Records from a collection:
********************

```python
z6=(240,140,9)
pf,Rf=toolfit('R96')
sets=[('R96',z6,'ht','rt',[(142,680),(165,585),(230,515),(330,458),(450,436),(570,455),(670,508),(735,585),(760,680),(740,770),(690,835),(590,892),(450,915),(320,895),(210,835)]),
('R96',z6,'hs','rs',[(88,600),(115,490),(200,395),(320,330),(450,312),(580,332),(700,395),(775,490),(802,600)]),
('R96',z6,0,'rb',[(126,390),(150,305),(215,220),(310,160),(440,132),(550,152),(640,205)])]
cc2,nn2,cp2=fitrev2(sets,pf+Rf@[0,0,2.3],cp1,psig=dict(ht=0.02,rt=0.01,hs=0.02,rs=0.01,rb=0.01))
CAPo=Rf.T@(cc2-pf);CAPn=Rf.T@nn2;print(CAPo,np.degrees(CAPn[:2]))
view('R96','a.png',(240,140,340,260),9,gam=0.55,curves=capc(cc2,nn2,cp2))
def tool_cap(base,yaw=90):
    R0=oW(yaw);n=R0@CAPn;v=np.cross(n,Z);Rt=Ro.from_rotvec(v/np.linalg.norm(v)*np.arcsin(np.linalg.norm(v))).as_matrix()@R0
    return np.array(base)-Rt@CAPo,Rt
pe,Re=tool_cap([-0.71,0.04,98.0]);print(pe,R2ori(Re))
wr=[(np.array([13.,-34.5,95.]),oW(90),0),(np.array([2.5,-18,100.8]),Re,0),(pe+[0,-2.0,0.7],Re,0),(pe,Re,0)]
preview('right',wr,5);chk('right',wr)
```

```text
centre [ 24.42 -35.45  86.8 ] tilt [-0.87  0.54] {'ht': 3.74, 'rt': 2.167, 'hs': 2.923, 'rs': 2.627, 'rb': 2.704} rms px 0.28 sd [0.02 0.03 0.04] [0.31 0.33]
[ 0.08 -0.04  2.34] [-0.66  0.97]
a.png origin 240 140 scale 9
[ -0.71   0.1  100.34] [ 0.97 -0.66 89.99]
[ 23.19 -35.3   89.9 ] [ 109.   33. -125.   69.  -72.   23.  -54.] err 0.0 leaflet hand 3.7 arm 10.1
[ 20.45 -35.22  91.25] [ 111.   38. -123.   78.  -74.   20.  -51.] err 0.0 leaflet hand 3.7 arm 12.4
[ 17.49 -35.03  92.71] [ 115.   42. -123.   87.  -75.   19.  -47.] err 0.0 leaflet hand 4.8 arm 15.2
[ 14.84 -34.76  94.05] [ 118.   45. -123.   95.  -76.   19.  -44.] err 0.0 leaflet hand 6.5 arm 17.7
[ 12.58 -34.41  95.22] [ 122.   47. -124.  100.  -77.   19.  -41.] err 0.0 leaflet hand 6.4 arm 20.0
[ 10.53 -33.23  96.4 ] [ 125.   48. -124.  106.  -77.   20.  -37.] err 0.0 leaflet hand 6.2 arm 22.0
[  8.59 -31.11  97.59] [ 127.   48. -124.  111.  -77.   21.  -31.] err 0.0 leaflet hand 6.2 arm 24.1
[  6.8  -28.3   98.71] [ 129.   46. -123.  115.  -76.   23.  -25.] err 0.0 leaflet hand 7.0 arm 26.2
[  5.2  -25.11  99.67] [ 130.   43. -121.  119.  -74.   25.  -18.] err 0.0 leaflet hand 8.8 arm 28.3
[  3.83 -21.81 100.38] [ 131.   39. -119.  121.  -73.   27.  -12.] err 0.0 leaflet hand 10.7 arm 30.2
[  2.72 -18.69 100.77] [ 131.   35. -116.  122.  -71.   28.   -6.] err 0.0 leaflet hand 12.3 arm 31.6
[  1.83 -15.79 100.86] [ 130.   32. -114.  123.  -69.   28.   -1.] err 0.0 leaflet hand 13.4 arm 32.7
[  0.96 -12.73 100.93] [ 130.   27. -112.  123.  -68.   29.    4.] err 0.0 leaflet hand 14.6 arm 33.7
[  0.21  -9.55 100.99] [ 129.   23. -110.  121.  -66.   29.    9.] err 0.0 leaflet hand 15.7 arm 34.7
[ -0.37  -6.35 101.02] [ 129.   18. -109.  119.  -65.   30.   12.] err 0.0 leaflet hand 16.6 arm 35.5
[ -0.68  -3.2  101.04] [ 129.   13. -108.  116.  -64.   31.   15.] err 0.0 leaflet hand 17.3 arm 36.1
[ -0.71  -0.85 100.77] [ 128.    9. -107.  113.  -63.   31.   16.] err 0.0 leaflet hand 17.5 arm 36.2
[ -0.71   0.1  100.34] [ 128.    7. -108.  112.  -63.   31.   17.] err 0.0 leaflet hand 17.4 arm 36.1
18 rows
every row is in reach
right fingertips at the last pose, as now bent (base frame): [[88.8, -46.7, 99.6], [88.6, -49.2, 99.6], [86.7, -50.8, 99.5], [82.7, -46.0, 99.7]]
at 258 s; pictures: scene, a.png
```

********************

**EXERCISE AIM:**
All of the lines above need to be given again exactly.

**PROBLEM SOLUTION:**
```python
z6=(240,140,9)
pf,Rf=toolfit('R96')
sets=[('R96',z6,'ht','rt',[(142,680),(165,585),(230,515),(330,458),(450,436),(570,455),(670,508),(735,585),(760,680),(740,770),(690,835),(590,892),(450,915),(320,895),(210,835)]),
('R96',z6,'hs','rs',[(88,600),(115,490),(200,395),(320,330),(450,312),(580,332),(700,395),(775,490),(802,600)]),
('R96',z6,0,'rb',[(126,390),(150,305),(215,220),(310,160),(440,132),(550,152),(640,205)])]
cc2,nn2,cp2=fitrev2(sets,pf+Rf@[0,0,2.3],cp1,psig=dict(ht=0.02,rt=0.01,hs=0.02,rs=0.01,rb=0.01))
CAPo=Rf.T@(cc2-pf);CAPn=Rf.T@nn2;print(CAPo,np.degrees(CAPn[:2]))
view('R96','a.png',(240,140,340,260),9,gam=0.55,curves=capc(cc2,nn2,cp2))
def tool_cap(base,yaw=90):
    R0=oW(yaw);n=R0@CAPn;v=np.cross(n,Z);Rt=Ro.from_rotvec(v/np.linalg.norm(v)*np.arcsin(np.linalg.norm(v))).as_matrix()@R0
    return np.array(base)-Rt@CAPo,Rt
pe,Re=tool_cap([-0.71,0.04,98.0]);print(pe,R2ori(Re))
wr=[(np.array([13.,-34.5,95.]),oW(90),0),(np.array([2.5,-18,100.8]),Re,0),(pe+[0,-2.0,0.7],Re,0),(pe,Re,0)]
preview('right',wr,5);chk('right',wr)
```

```text
centre [ 24.42 -35.45  86.8 ] tilt [-0.87  0.54] {'ht': 3.74, 'rt': 2.167, 'hs': 2.923, 'rs': 2.627, 'rb': 2.704} rms px 0.28 sd [0.02 0.03 0.04] [0.31 0.33]
[ 0.08 -0.04  2.34] [-0.66  0.97]
a.png origin 240 140 scale 9
[ -0.71   0.1  100.34] [ 0.97 -0.66 89.99]
[ 23.19 -35.3   89.9 ] [ 109.   33. -125.   69.  -72.   23.  -54.] err 0.0 leaflet hand 3.7 arm 10.1
[ 20.45 -35.22  91.25] [ 111.   38. -123.   78.  -74.   20.  -51.] err 0.0 leaflet hand 3.7 arm 12.4
[ 17.49 -35.03  92.71] [ 115.   42. -123.   87.  -75.   19.  -47.] err 0.0 leaflet hand 4.8 arm 15.2
[ 14.84 -34.76  94.05] [ 118.   45. -123.   95.  -76.   19.  -44.] err 0.0 leaflet hand 6.5 arm 17.7
[ 12.58 -34.41  95.22] [ 122.   47. -124.  100.  -77.   19.  -41.] err 0.0 leaflet hand 6.4 arm 20.0
[ 10.53 -33.23  96.4 ] [ 125.   48. -124.  106.  -77.   20.  -37.] err 0.0 leaflet hand 6.2 arm 22.0
[  8.59 -31.11  97.59] [ 127.   48. -124.  111.  -77.   21.  -31.] err 0.0 leaflet hand 6.2 arm 24.1
[  6.8  -28.3   98.71] [ 129.   46. -123.  115.  -76.   23.  -25.] err 0.0 leaflet hand 7.0 arm 26.2
[  5.2  -25.11  99.67] [ 130.   43. -121.  119.  -74.   25.  -18.] err 0.0 leaflet hand 8.8 arm 28.3
[  3.83 -21.81 100.38] [ 131.   39. -119.  121.  -73.   27.  -12.] err 0.0 leaflet hand 10.7 arm 30.2
[  2.72 -18.69 100.77] [ 131.   35. -116.  122.  -71.   28.   -6.] err 0.0 leaflet hand 12.3 arm 31.6
[  1.83 -15.79 100.86] [ 130.   32. -114.  123.  -69.   28.   -1.] err 0.0 leaflet hand 13.4 arm 32.7
[  0.96 -12.73 100.93] [ 130.   27. -112.  123.  -68.   29.    4.] err 0.0 leaflet hand 14.6 arm 33.7
[  0.21  -9.55 100.99] [ 129.   23. -110.  121.  -66.   29.    9.] err 0.0 leaflet hand 15.7 arm 34.7
[ -0.37  -6.35 101.02] [ 129.   18. -109.  119.  -65.   30.   12.] err 0.0 leaflet hand 16.6 arm 35.5
[ -0.68  -3.2  101.04] [ 129.   13. -108.  116.  -64.   31.   15.] err 0.0 leaflet hand 17.3 arm 36.1
[ -0.71  -0.85 100.77] [ 128.    9. -107.  113.  -63.   31.   16.] err 0.0 leaflet hand 17.5 arm 36.2
[ -0.71   0.1  100.34] [ 128.    7. -108.  112.  -63.   31.   17.] err 0.0 leaflet hand 17.4 arm 36.1
18 rows
every row is in reach
right fingertips at the last pose, as now bent (base frame): [[88.8, -46.7, 99.6], [88.6, -49.2, 99.6], [86.7, -50.8, 99.5], [82.7, -46.0, 99.7]]
at 258 s; pictures: scene, a.png
```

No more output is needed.